With excitement around Adele’s first new album in six years driving its debut single, “Easy On Me,” to the top of the Billboard Hot 100 chart, fans have also been flocking to her catalog at an unprecedented volume. That’s particularly good news for XL, the independent label that first signed the U.K. star 15 years ago and has now reclaimed rights to her old albums in the U.S. after licensing them to Sony early on.
This week, Adele joined the exclusive club of superstars including Taylor Swift, Drake, BTS and Ariana Grande to launch a new album cycle in the past year with a No. 1 single. With its release on Oct. 15, her piano ballad, “Easy On Me,” scored lofty streaming numbers to top the Hot 100, becoming her fifth No. 1 single ahead of her fourth studio album, 30.

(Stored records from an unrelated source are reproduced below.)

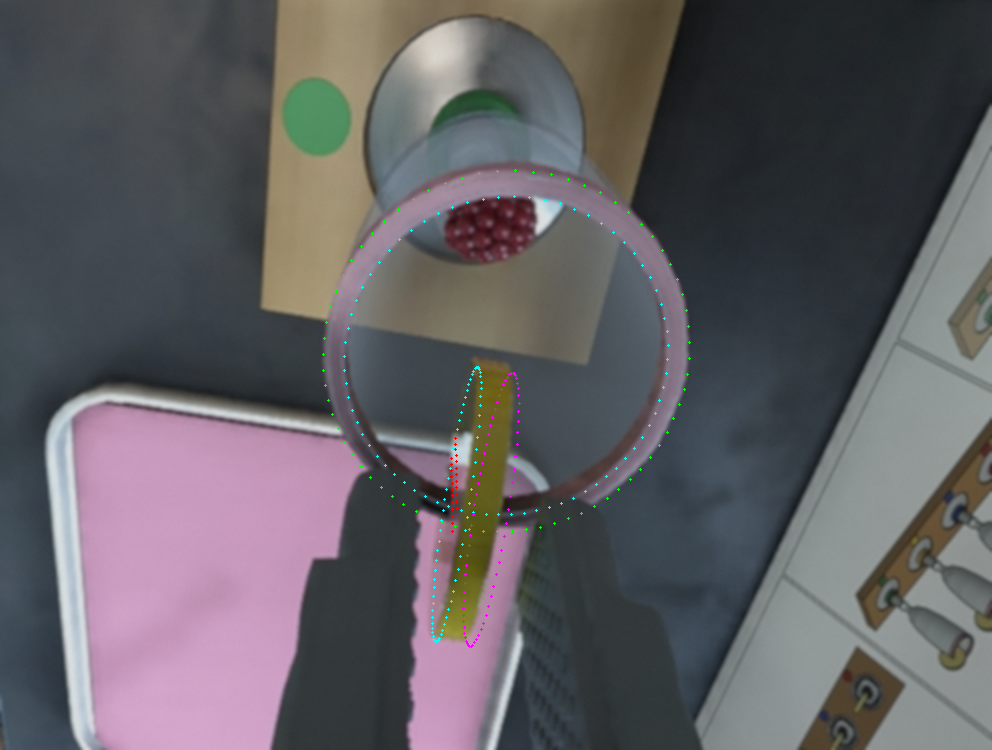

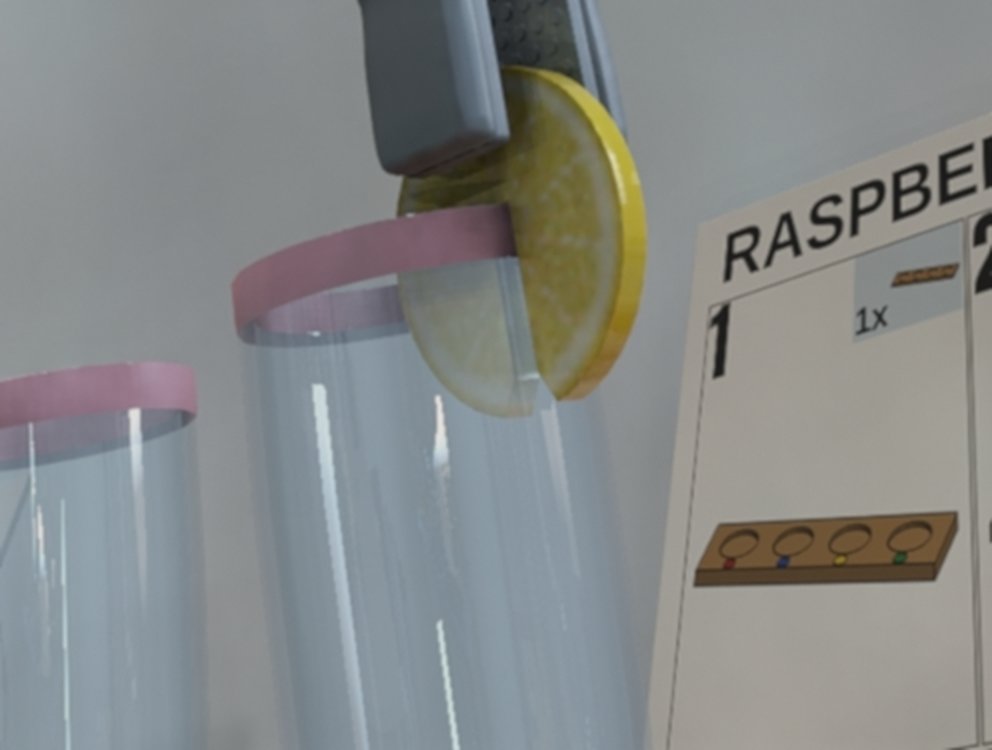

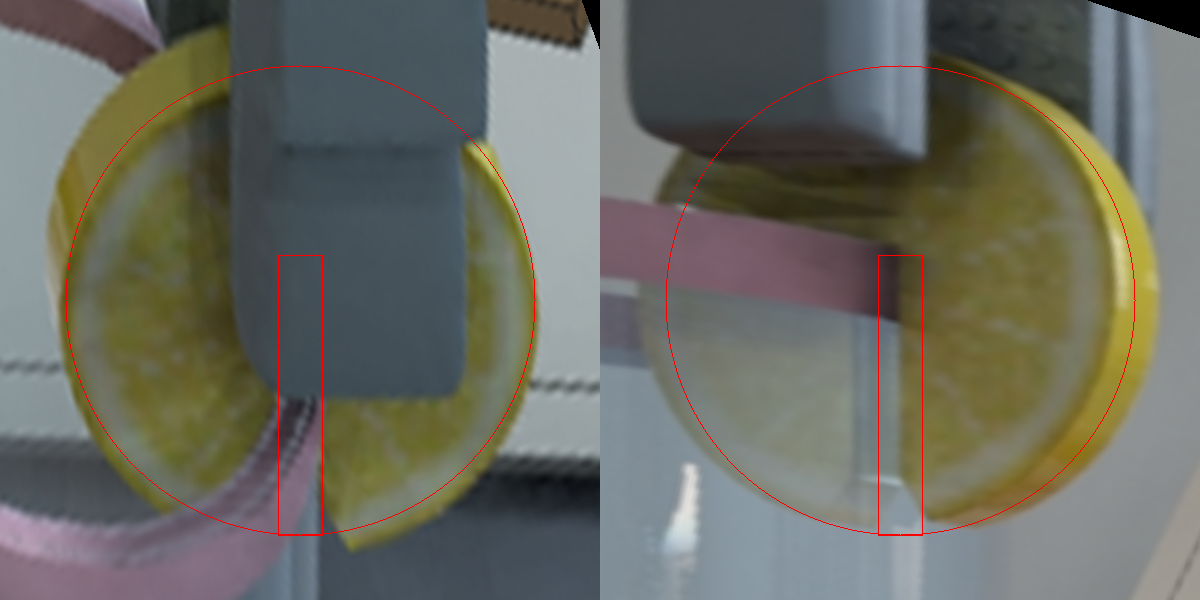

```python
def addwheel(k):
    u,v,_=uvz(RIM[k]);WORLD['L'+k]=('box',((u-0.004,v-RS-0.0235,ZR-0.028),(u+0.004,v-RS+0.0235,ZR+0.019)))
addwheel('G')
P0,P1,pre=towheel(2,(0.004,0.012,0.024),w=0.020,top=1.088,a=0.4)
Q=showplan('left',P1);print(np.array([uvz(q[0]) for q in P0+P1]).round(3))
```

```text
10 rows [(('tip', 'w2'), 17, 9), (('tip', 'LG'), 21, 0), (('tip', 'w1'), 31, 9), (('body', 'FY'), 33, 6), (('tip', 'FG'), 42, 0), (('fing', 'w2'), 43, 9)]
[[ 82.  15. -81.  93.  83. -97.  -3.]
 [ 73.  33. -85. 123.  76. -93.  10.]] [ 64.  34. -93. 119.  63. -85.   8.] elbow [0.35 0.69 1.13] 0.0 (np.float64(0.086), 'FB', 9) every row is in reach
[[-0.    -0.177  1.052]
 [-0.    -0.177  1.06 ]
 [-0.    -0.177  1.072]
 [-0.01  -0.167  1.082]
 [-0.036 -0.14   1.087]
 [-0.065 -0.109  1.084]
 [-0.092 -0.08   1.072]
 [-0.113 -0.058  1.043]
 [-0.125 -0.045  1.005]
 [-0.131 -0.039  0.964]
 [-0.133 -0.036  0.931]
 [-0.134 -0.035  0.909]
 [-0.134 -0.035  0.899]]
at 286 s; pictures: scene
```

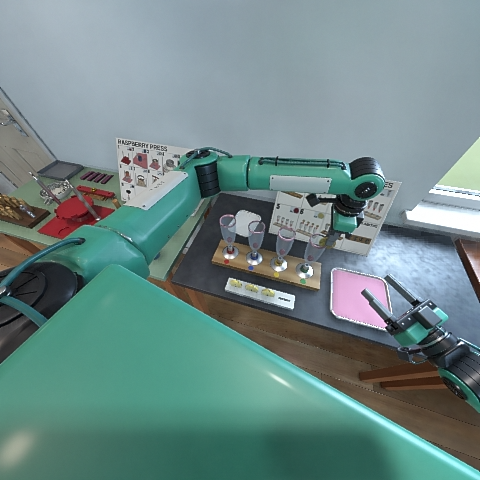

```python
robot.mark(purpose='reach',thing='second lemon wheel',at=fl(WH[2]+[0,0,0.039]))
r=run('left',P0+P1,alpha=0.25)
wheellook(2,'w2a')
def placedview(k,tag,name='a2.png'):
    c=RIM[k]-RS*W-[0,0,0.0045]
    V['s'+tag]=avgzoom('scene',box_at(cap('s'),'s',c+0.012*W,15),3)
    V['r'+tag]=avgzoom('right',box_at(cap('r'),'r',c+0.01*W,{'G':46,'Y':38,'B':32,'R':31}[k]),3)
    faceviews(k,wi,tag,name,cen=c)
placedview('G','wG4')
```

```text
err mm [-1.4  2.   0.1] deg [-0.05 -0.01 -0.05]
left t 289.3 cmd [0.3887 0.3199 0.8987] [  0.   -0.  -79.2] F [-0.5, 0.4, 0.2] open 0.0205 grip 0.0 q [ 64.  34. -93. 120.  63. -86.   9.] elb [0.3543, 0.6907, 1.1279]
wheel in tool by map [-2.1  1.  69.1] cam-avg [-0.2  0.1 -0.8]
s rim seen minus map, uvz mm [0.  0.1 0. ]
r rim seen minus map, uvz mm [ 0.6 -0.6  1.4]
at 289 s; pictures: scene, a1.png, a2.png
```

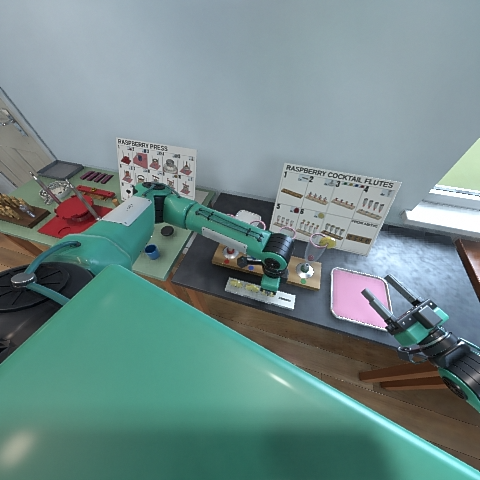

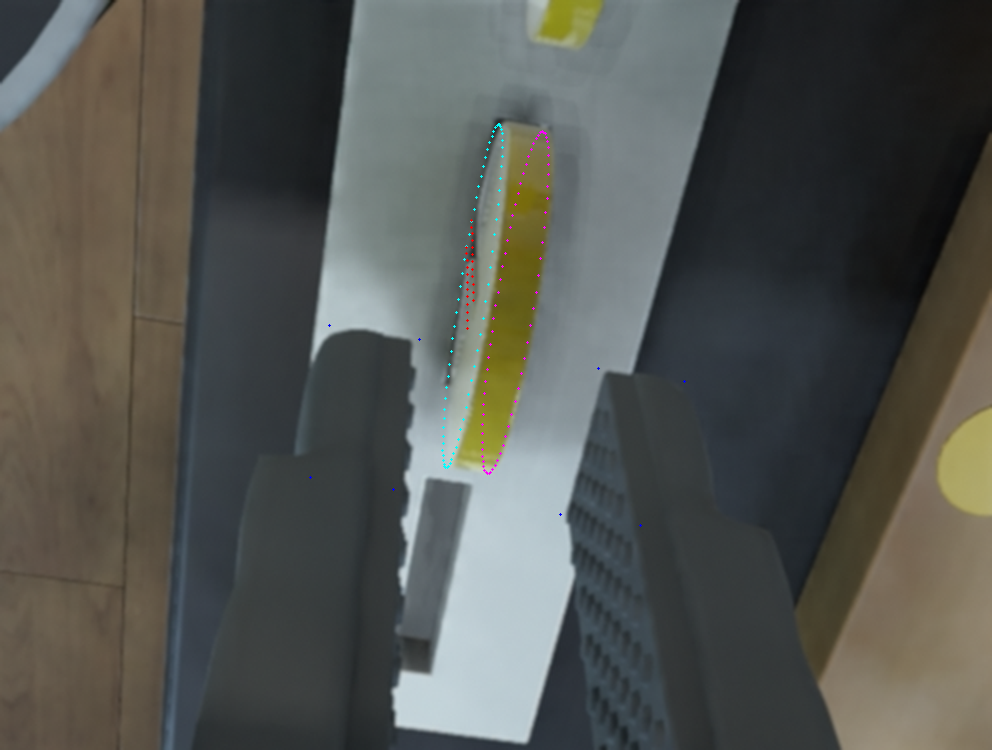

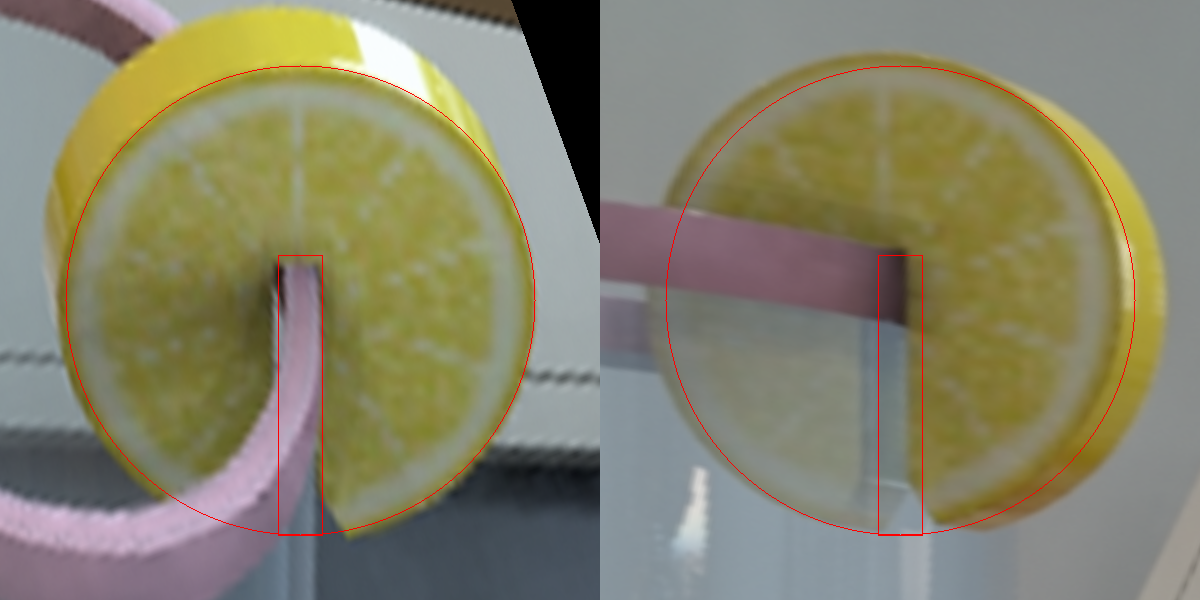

Yet Adele’s blockbuster return has been different than her peers’ major debuts in one significant way: her one new song is causing all her older songs — yes, all of them — to dramatically surge on streaming platforms as well.
As “Easy On Me” crowns the Hot 100 in its first full week of release (the single debuted at No. 68 on last week’s chart based solely on its first five hours of availability), listeners have also flocked to her old albums. For the week ending Oct. 21, the total U.S. on-demand streams for Adele’s 2008 album 19, 2011’s 21 and 2015’s 25 increased a whopping 93% to 11.34 million streams, 79% to 25.86 million and 93% to 33.39 million, respectively, compared to the prior week, according to MRC Data.
Multiple songs earned even greater streaming increases: 25 single “When We Were Young” increased 96% in week-over-week streams to 6.69 million, while deep cuts “Water Under The Bridge” and “All I Ask” jumped 123% to 2.94 million and 122% to 4.35 million, respectively. All four of Adele’s previous Hot 100 No. 1s — “Rolling In The Deep,” “Someone Like You,” “Set Fire to the Rain” and “Hello” — were streamed at least 70% more.
The new-single-lifts-all-boats effect isn’t limited to the U.S. As “Easy On Me” tops the Billboard Global 200 and Billboard Global Excl. U.S. charts, 10 additional Adele songs reach both charts, led by “Someone Like You” — a hit that’s over a decade old — at No. 33 on the Global 200 and No. 38 on the Global Excl. U.S. tally. (Interestingly, this effect hasn’t crossed over to U.S. radio: in the first five days of “Easy On Me,” all of Adele’s older hits were slightly down in spins on Billboard’s all-format, audience-based Radio Songs chart, potentially because programmers had to make room for her new song in their rotations.)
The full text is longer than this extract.